A Deepness of Thought
Pat's Blog



Who Wants to be a Superhero?



"What crime fighting superpower would you choose to have?": a classic question all kids ask each other. Super strength? Flying? Spider dexterity? Invisibility? That one, invisibility, always struck me as lame. So what if you're invisible, as soon as you do anything, you're not invisible anymore.

My answer to this hypothetical question was mind reading. It may have come from reading Isaac Asimov's Foundation Trilogy. In those books, a mutant human can not only read minds, he can control them. That's going a bit too far for me. The idea of having a superpower becomes uninteresting if you become omnipotent. That's why Superman has Kryptonite. But just reading minds, now that's fascinating. You could expose criminals before they commit crimes.

But now that I am a bit older and a bit more experienced, I realize, as is typical, that I had this all backward. What would be really cool is not reading other people's minds but letting other people read my mind. And it's not a super power, it's something everyone could do.
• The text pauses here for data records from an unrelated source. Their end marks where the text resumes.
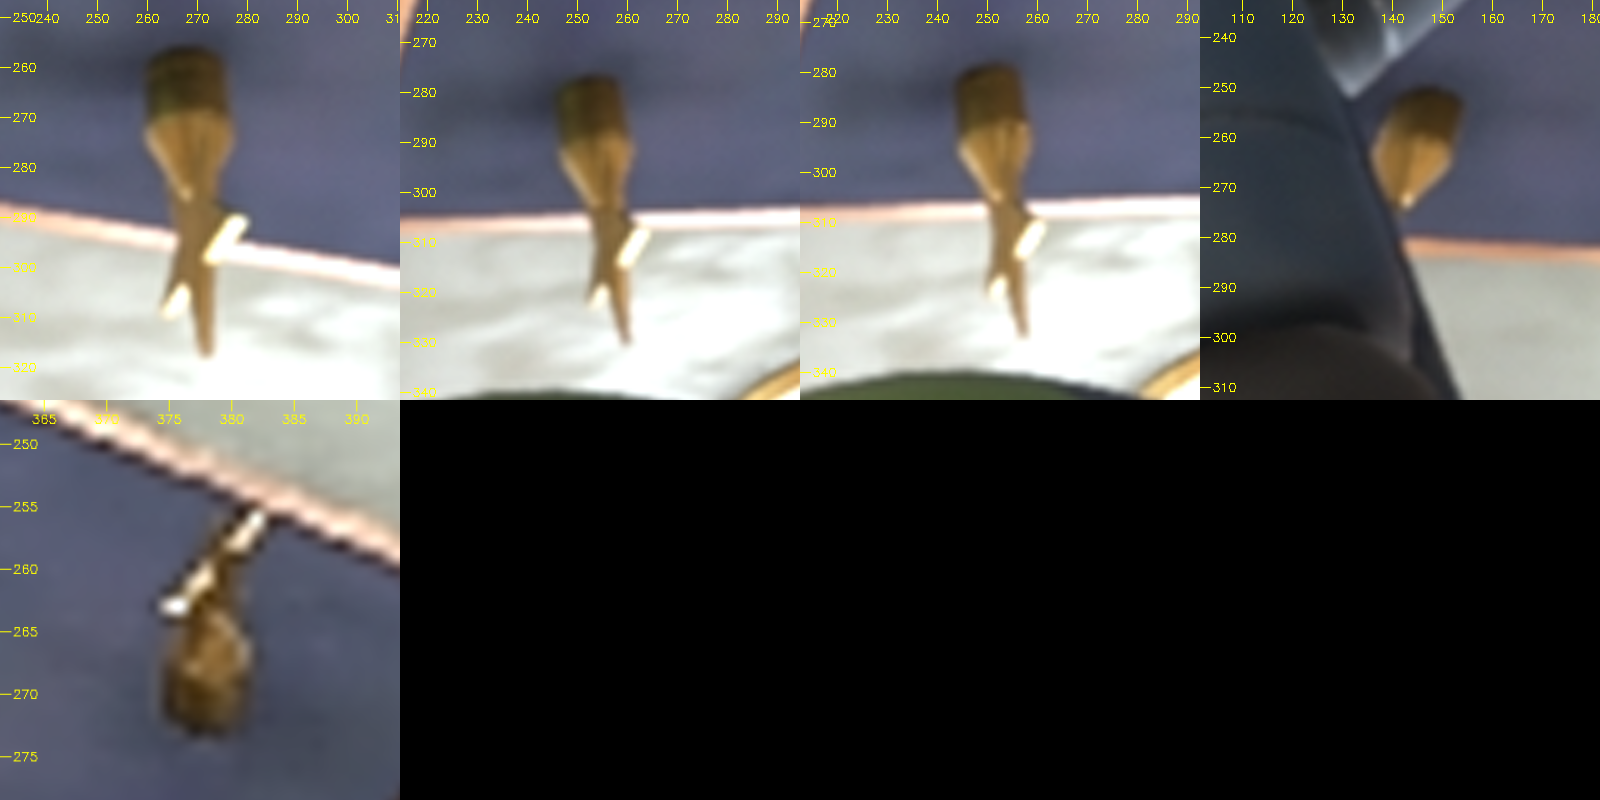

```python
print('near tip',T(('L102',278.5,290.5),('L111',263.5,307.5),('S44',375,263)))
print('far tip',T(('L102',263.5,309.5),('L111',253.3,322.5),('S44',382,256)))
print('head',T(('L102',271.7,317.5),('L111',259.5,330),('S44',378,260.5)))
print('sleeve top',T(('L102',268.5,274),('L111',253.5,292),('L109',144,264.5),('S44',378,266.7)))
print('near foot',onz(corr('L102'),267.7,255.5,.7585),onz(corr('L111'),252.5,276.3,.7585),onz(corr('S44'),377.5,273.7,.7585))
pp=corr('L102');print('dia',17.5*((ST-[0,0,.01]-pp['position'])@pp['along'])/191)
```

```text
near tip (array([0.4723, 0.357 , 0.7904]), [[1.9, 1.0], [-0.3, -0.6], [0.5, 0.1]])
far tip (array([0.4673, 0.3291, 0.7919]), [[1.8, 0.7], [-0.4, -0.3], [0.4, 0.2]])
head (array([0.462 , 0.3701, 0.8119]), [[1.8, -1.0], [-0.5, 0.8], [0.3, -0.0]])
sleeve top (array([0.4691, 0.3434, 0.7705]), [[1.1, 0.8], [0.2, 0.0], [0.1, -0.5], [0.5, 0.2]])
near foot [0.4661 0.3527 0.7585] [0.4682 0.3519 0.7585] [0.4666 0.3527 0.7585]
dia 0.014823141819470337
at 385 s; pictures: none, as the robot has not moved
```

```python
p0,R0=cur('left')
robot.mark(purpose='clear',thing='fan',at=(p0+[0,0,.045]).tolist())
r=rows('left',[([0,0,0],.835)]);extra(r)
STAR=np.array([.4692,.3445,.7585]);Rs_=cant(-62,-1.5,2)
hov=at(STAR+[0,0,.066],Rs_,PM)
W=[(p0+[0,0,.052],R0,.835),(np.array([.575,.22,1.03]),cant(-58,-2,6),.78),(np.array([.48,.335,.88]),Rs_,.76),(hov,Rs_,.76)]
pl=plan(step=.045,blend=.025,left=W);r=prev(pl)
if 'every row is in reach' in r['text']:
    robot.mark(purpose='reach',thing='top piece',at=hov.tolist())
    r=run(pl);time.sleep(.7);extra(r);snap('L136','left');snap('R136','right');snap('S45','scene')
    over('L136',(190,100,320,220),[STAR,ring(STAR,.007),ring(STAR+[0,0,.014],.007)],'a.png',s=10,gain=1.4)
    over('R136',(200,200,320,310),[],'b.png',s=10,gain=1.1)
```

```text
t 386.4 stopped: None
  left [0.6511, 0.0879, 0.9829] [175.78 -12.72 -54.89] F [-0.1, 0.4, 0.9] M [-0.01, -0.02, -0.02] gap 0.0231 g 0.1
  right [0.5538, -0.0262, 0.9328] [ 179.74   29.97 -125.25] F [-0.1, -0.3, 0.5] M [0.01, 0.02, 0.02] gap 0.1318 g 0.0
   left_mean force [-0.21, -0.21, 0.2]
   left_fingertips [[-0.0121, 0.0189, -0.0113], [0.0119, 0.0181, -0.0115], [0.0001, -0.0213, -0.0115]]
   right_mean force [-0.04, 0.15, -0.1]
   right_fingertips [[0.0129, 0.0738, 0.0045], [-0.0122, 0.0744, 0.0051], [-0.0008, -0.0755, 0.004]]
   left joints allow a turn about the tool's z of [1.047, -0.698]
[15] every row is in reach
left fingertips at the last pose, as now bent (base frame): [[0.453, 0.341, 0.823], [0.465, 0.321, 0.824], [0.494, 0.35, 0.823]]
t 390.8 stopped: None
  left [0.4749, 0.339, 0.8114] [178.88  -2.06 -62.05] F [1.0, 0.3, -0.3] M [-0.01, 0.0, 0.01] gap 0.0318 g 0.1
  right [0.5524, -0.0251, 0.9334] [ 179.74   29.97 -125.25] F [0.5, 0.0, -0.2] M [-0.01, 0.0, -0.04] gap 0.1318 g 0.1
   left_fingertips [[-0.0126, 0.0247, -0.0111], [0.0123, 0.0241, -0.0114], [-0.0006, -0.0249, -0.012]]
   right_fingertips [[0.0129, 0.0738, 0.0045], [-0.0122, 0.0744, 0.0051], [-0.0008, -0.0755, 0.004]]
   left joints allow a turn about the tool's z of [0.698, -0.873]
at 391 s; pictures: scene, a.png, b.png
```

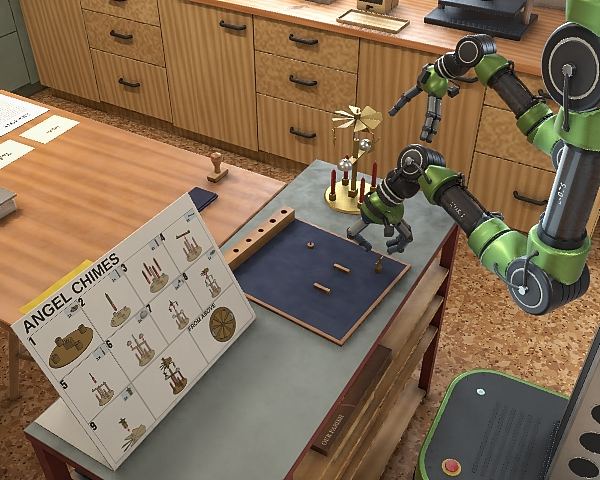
Stay with me for a moment on this.

I am not saying that your freewheeling mind is out there for everyone to knock about. You could choose to make some of your thoughts available for someone else to see directly. And they could do the same. It would be like talking; only more direct, clearer, and, here's the kicker, much more difficult to deceive.

Since most people are good, evil can only exist in the shadows. Evil deceives. Evil creates chaos to hide in. In a world where people read each other's thoughts directly, evil would have a hard time hiding. Anyone who did not share his thoughts would stick out. Everyone else would investigate this person.

Such a world is more that a bit frightening. I identify with my thoughts as a fundamental part of my identity. If I throw them out there, are they still mine or do they belong to everyone. And if my thoughts belong to others, what am I left with that is mine.